Вся эта грязь – она никуда, конечно, не исчезнет. Она останется, и мир не изменится оттого, что она уволится. Кто-то скажет ей, что она только теряет, уходя, и что она не сделала ничего предосудительного. Но оставаясь, она согласилась бы на все эти ужасные правила, эту ложь, двусмысленность, на то, что ты можешь заниматься любовью с человеком, которому не веришь, которого презираешь, наверное.
Маша с яростью выгребала все документы из ящиков стола. Она подняла с пола свою сумку и принялась запихивать туда все найденное. Какие груды бумаг! Сколько всего было сделано, сколько всего она надеялась сделать… Когда-то Маша начала заниматься компьютерным дизайном, потому что там можно было видеть красоту и делать красоту. Там не было крови и страданий, к которым так привыкли ее родители.
Теперь все сравнялось, и все авансы оказались розданными понапрасну. Боль, кровь и страдания будут везде. То, что делают ее родители, по крайней мере, честно. То, чем занимается Гончаров, что люди делают с людьми…
Телефон зазвонил. Маша вздрогнула и обернулась, на экране возникло имя Николая – ее теперь уже бывшего босса. Зачем он звонит? Ах да. Она же не сказала ему. Он, должно быть, думает, что она все еще работает на него. Маша потянулась, взяла аппарат со стола, долго смотрела на буквы на экранчике, пока телефон не перестал звонить. Не смогла взять. Она просто не знала, что сказать ему, не знала, как ему все это объяснить и сказать.
Нельзя объяснить человеку того, чего он понять не в состоянии. Все слова будут литься в пустоту, без смысла и цели, и только еще больше запутают ситуацию.
Но он позвонил снова. И еще раз. Маша отложила аппарат и продолжила вытаскивать изо всех углов и со всех полок все, что имело отношение к ее работе. Методично раскладывала по стопкам, слушая гудки. Она чувствовала, что если вдруг она сломается, возьмет трубку, ответит ему – чем угодно: грубостью, слезами, просьбами никогда больше ей не звонить, – через пять минут он найдет способ заполучить ее в свои объятия снова.
Потому что она так хочет этого, что ей почти физически больно при мысли, что она больше никогда не увидит Гончарова.
– Ты не собираешься брать трубку? – спросил ее вдруг брат, заглянувший в Машину комнату. – Ух ты, вау! Ты решила выбесить мать беспорядком?
– Саша! – прошептала сестра, посмотрев на брата таким взглядом, что даже он вдруг понял, что ее сейчас лучше не трогать.
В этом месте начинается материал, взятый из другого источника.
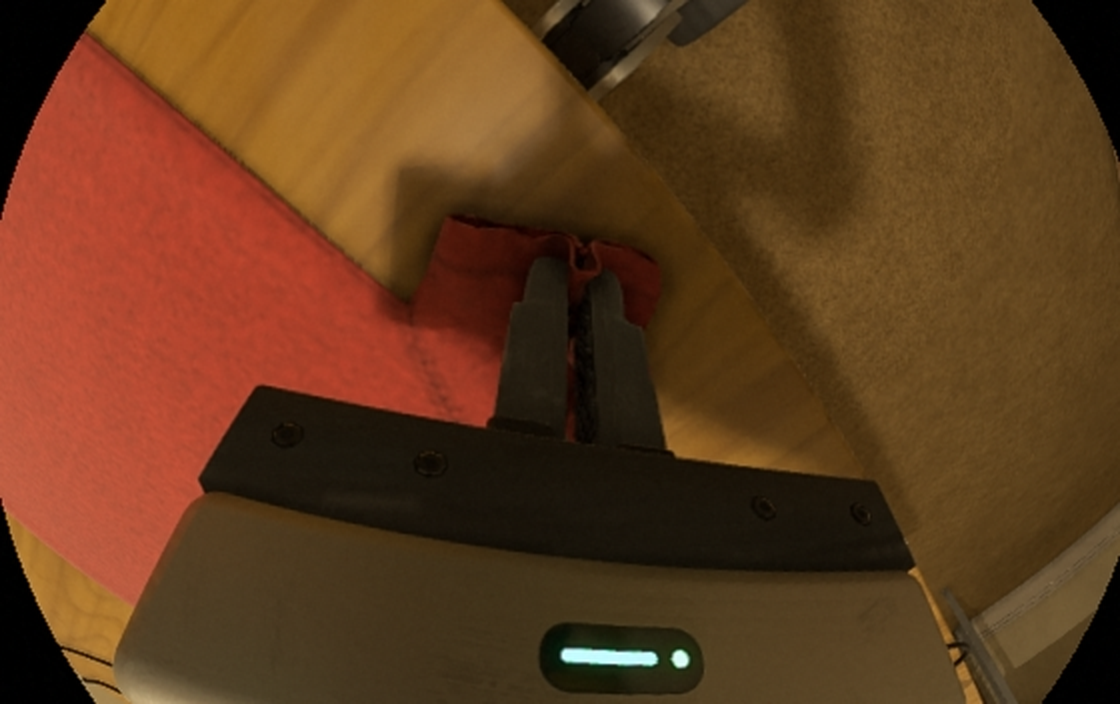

– Серьезно, что ты делаешь?
– Я решила уволиться.
– Почему?
– Это… это неважно. Ты все равно не поймешь.
– Конечно, естественно. Я не пойму. Я же маленький и не понимаю, что это все – из-за вашей глупой любви, – хмыкнул он. Маша одеревенела, и слезы бесконтрольно полились из ее глаз. Вот брат, сам того не понимая, и назвал вещи своими именами. Машина глупая любовь – вот что она чувствовала все последние три недели, находясь рядом с Николаем Гончаровым. Вот отчего ей так нравилось сидеть у него в машине, слушать его низкий, властный голос, вот почему было так трудно дышать, когда он нес ее по полю на руках.
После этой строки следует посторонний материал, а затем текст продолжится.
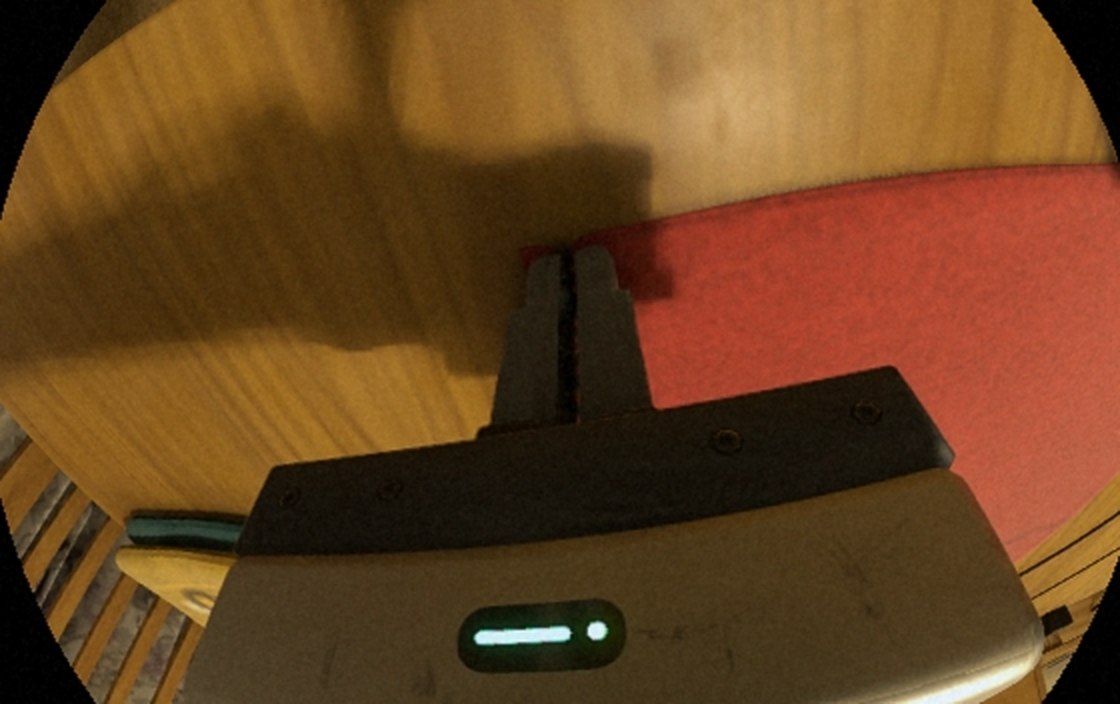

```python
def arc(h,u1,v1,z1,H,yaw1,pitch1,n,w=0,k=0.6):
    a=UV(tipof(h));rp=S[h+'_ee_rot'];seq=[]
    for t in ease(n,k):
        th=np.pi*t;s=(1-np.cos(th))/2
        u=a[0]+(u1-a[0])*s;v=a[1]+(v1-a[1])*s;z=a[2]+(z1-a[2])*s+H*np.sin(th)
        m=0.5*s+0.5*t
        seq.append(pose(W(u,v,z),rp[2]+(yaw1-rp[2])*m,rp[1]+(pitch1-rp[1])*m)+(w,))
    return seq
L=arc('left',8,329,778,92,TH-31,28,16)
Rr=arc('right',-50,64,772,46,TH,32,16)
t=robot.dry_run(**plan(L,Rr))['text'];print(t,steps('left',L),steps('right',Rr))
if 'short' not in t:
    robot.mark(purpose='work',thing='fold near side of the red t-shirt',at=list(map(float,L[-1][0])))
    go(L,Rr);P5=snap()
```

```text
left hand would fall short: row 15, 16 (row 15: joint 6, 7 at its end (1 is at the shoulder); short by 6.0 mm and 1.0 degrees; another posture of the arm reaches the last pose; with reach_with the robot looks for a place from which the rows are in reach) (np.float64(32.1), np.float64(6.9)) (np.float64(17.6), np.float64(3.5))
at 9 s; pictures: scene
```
Она просто не догадывалась тогда, что это было. Ее глупая любовь.
– Поможешь мне? – спросила она вдруг, и брат осторожно кивнул. Они молча принялись сортировать бумаги, раскладывать их стопками. Маша уселась за компьютер и открыла папки с файлами, чтобы перебросить на флешку все оставшиеся у нее разработки по парку. Их потом передадут тому (или той), кто займет ее место. Или выбросят вместе с самой идеей сделать общественный парк для жителей Подмосковья. Наплевать.
– У меня, кстати, в комнате тоже валялись какие-то твои бумаги, – заметил брат.
– Неси, – кивнула Маша, и Сашка выбежал, а через несколько минут вернулся со стопкой смятых бумаг.
– Чего, перестал звонить? – спросил он, и Маша молча кивнула. – Ну и дурак.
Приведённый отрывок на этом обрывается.